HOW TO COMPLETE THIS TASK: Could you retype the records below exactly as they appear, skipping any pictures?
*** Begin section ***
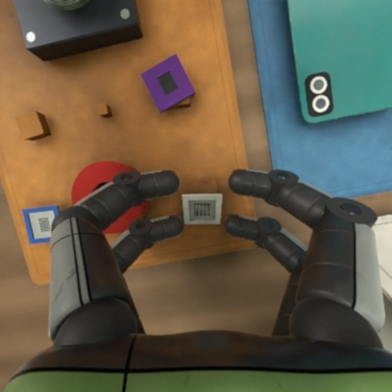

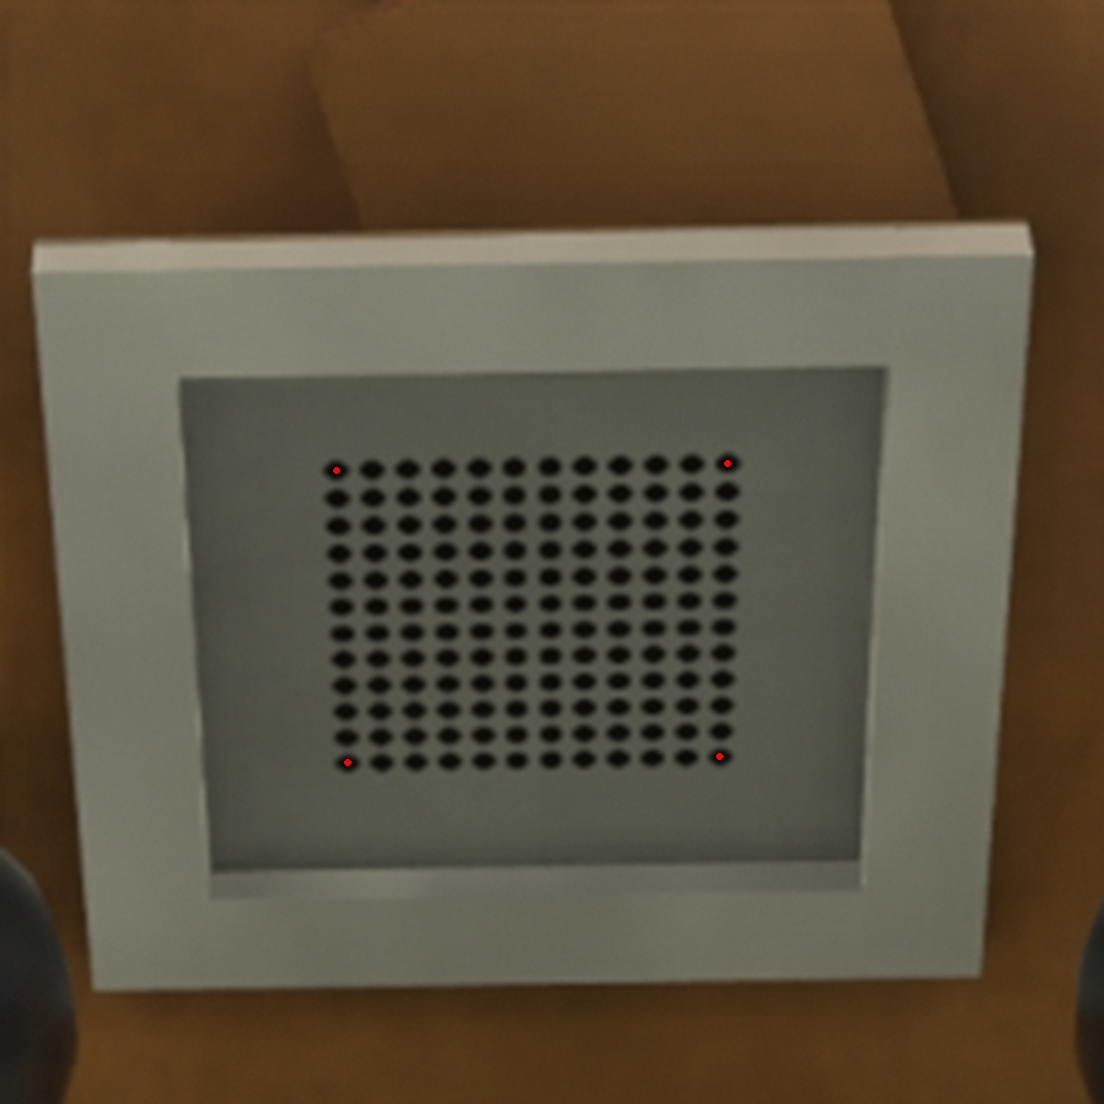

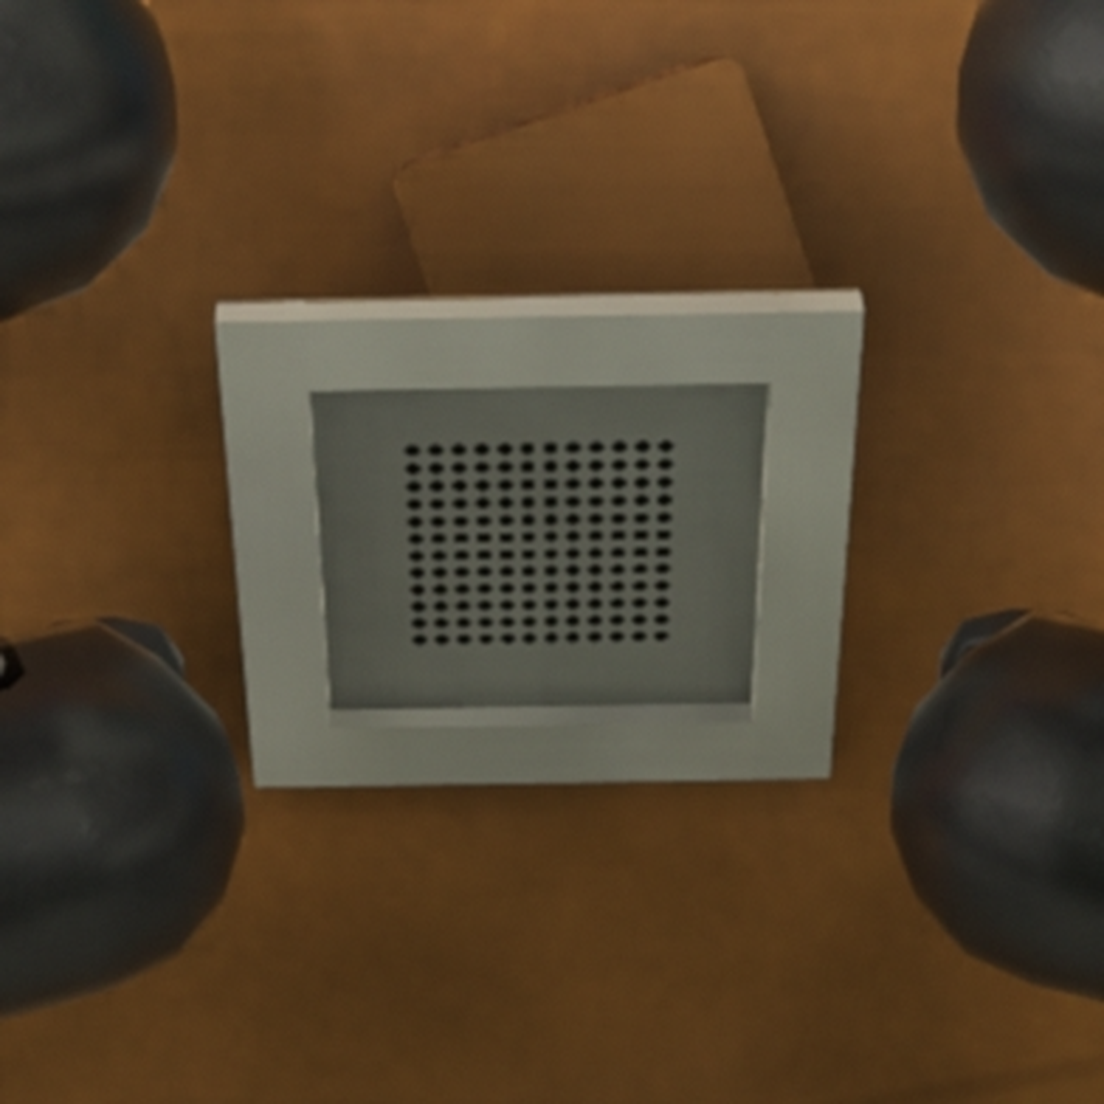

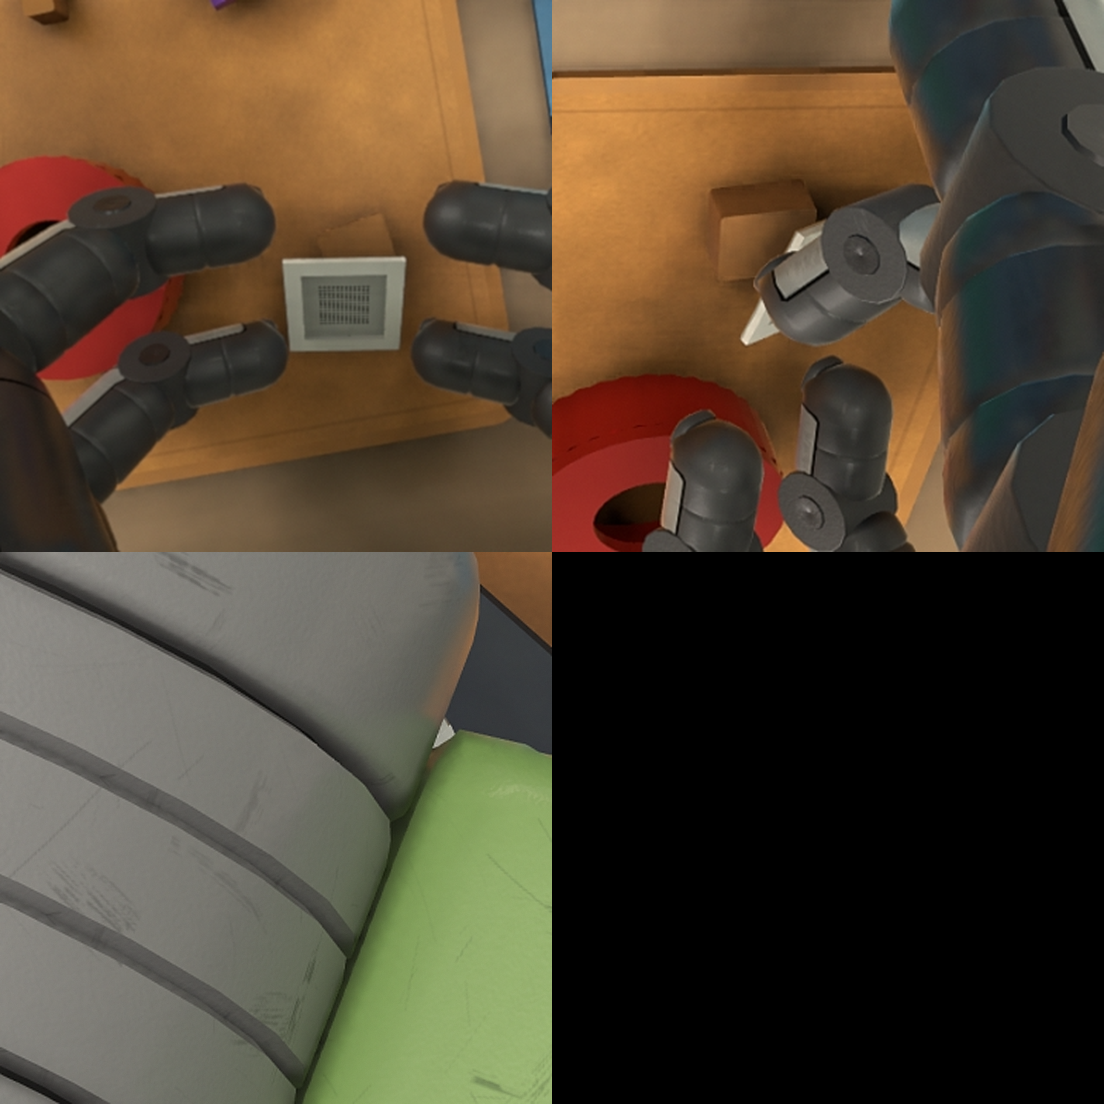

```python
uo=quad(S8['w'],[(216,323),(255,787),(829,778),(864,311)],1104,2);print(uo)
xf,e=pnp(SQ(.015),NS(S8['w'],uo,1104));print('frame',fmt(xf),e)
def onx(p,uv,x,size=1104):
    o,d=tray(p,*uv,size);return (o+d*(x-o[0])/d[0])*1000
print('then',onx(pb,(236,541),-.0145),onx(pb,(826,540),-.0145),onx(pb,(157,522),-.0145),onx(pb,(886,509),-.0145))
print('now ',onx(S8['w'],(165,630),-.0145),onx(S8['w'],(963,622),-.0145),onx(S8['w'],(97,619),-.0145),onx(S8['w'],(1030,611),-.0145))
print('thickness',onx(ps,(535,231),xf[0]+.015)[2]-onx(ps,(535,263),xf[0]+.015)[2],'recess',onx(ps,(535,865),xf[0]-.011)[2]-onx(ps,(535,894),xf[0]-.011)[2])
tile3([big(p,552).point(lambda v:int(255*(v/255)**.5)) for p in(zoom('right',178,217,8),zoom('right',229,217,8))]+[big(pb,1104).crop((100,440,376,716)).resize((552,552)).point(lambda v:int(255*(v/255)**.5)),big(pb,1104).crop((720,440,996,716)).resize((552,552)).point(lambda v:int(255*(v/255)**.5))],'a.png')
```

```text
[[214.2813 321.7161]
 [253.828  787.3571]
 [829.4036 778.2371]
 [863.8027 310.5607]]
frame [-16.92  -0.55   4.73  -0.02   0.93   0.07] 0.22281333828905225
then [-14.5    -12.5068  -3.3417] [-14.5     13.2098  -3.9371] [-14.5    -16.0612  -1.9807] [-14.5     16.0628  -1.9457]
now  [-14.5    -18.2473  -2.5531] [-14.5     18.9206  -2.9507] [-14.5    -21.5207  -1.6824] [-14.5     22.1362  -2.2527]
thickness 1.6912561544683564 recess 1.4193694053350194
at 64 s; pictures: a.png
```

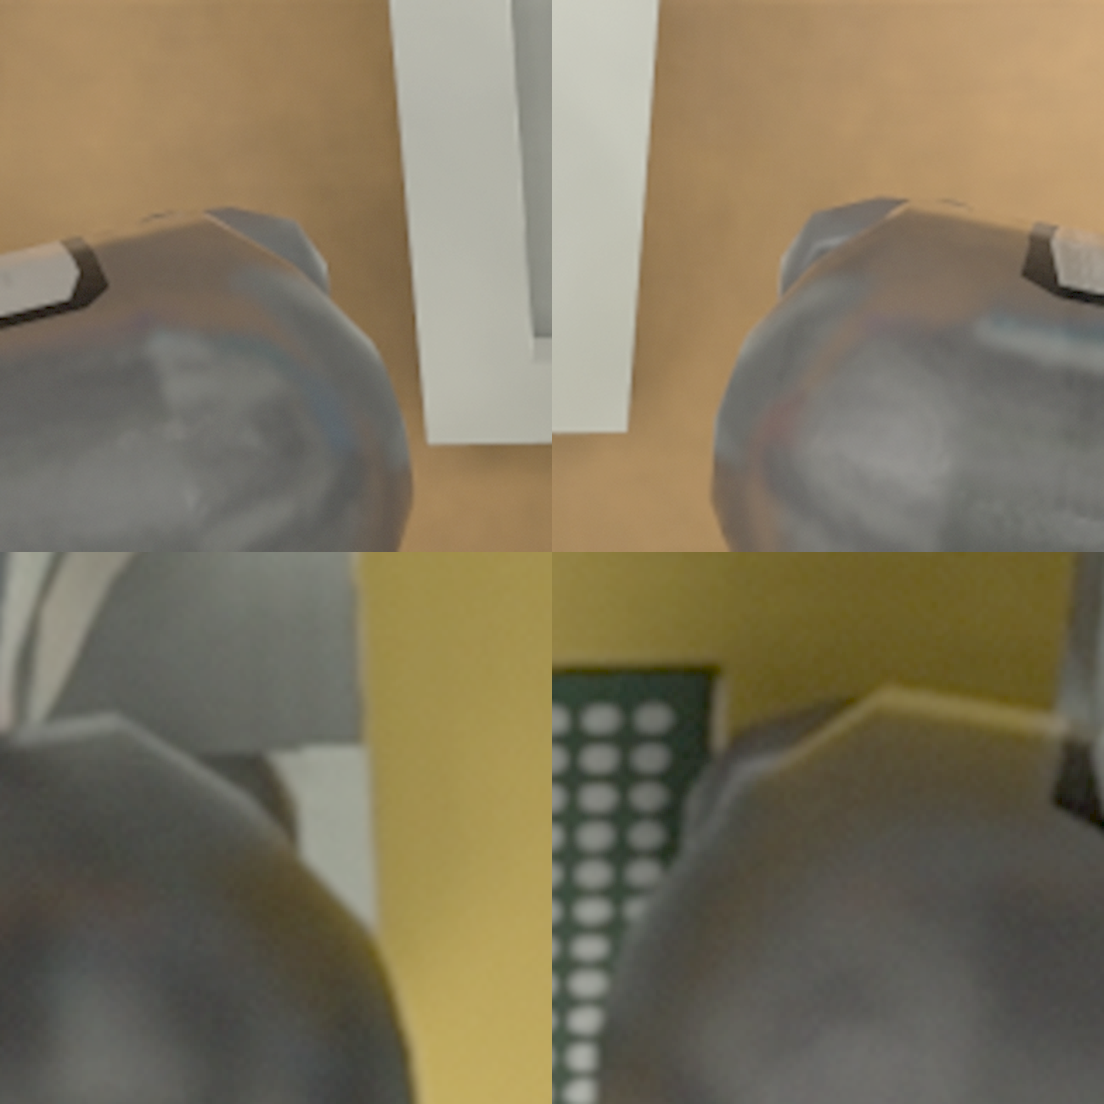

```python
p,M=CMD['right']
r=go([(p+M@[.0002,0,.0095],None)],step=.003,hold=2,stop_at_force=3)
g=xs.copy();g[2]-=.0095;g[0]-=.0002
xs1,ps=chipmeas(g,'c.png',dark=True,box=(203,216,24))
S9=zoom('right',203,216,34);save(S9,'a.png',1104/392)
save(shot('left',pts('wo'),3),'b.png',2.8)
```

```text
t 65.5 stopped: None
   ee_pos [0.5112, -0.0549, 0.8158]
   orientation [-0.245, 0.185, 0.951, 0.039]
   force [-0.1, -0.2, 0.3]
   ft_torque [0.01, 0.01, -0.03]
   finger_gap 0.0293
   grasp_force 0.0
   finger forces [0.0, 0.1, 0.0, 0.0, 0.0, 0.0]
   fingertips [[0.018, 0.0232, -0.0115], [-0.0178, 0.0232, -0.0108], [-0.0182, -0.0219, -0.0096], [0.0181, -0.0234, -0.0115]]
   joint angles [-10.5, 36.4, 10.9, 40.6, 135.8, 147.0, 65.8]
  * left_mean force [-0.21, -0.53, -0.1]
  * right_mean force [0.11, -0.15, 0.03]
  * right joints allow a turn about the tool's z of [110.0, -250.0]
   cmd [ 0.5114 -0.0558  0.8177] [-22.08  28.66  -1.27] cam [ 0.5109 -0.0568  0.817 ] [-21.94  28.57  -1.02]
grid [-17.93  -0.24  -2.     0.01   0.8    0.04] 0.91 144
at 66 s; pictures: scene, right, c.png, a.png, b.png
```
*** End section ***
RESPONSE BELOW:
```python
uo=quad(S8['w'],[(216,323),(255,787),(829,778),(864,311)],1104,2);print(uo)
xf,e=pnp(SQ(.015),NS(S8['w'],uo,1104));print('frame',fmt(xf),e)
def onx(p,uv,x,size=1104):
    o,d=tray(p,*uv,size);return (o+d*(x-o[0])/d[0])*1000
print('then',onx(pb,(236,541),-.0145),onx(pb,(826,540),-.0145),onx(pb,(157,522),-.0145),onx(pb,(886,509),-.0145))
print('now ',onx(S8['w'],(165,630),-.0145),onx(S8['w'],(963,622),-.0145),onx(S8['w'],(97,619),-.0145),onx(S8['w'],(1030,611),-.0145))
print('thickness',onx(ps,(535,231),xf[0]+.015)[2]-onx(ps,(535,263),xf[0]+.015)[2],'recess',onx(ps,(535,865),xf[0]-.011)[2]-onx(ps,(535,894),xf[0]-.011)[2])
tile3([big(p,552).point(lambda v:int(255*(v/255)**.5)) for p in(zoom('right',178,217,8),zoom('right',229,217,8))]+[big(pb,1104).crop((100,440,376,716)).resize((552,552)).point(lambda v:int(255*(v/255)**.5)),big(pb,1104).crop((720,440,996,716)).resize((552,552)).point(lambda v:int(255*(v/255)**.5))],'a.png')
```

```text
[[214.2813 321.7161]
 [253.828  787.3571]
 [829.4036 778.2371]
 [863.8027 310.5607]]
frame [-16.92  -0.55   4.73  -0.02   0.93   0.07] 0.22281333828905225
then [-14.5    -12.5068  -3.3417] [-14.5     13.2098  -3.9371] [-14.5    -16.0612  -1.9807] [-14.5     16.0628  -1.9457]
now  [-14.5    -18.2473  -2.5531] [-14.5     18.9206  -2.9507] [-14.5    -21.5207  -1.6824] [-14.5     22.1362  -2.2527]
thickness 1.6912561544683564 recess 1.4193694053350194
at 64 s; pictures: a.png
```


```python
p,M=CMD['right']
r=go([(p+M@[.0002,0,.0095],None)],step=.003,hold=2,stop_at_force=3)
g=xs.copy();g[2]-=.0095;g[0]-=.0002
xs1,ps=chipmeas(g,'c.png',dark=True,box=(203,216,24))
S9=zoom('right',203,216,34);save(S9,'a.png',1104/392)
save(shot('left',pts('wo'),3),'b.png',2.8)
```

```text
t 65.5 stopped: None
   ee_pos [0.5112, -0.0549, 0.8158]
   orientation [-0.245, 0.185, 0.951, 0.039]
   force [-0.1, -0.2, 0.3]
   ft_torque [0.01, 0.01, -0.03]
   finger_gap 0.0293
   grasp_force 0.0
   finger forces [0.0, 0.1, 0.0, 0.0, 0.0, 0.0]
   fingertips [[0.018, 0.0232, -0.0115], [-0.0178, 0.0232, -0.0108], [-0.0182, -0.0219, -0.0096], [0.0181, -0.0234, -0.0115]]
   joint angles [-10.5, 36.4, 10.9, 40.6, 135.8, 147.0, 65.8]
  * left_mean force [-0.21, -0.53, -0.1]
  * right_mean force [0.11, -0.15, 0.03]
  * right joints allow a turn about the tool's z of [110.0, -250.0]
   cmd [ 0.5114 -0.0558  0.8177] [-22.08  28.66  -1.27] cam [ 0.5109 -0.0568  0.817 ] [-21.94  28.57  -1.02]
grid [-17.93  -0.24  -2.     0.01   0.8    0.04] 0.91 144
at 66 s; pictures: scene, right, c.png, a.png, b.png
```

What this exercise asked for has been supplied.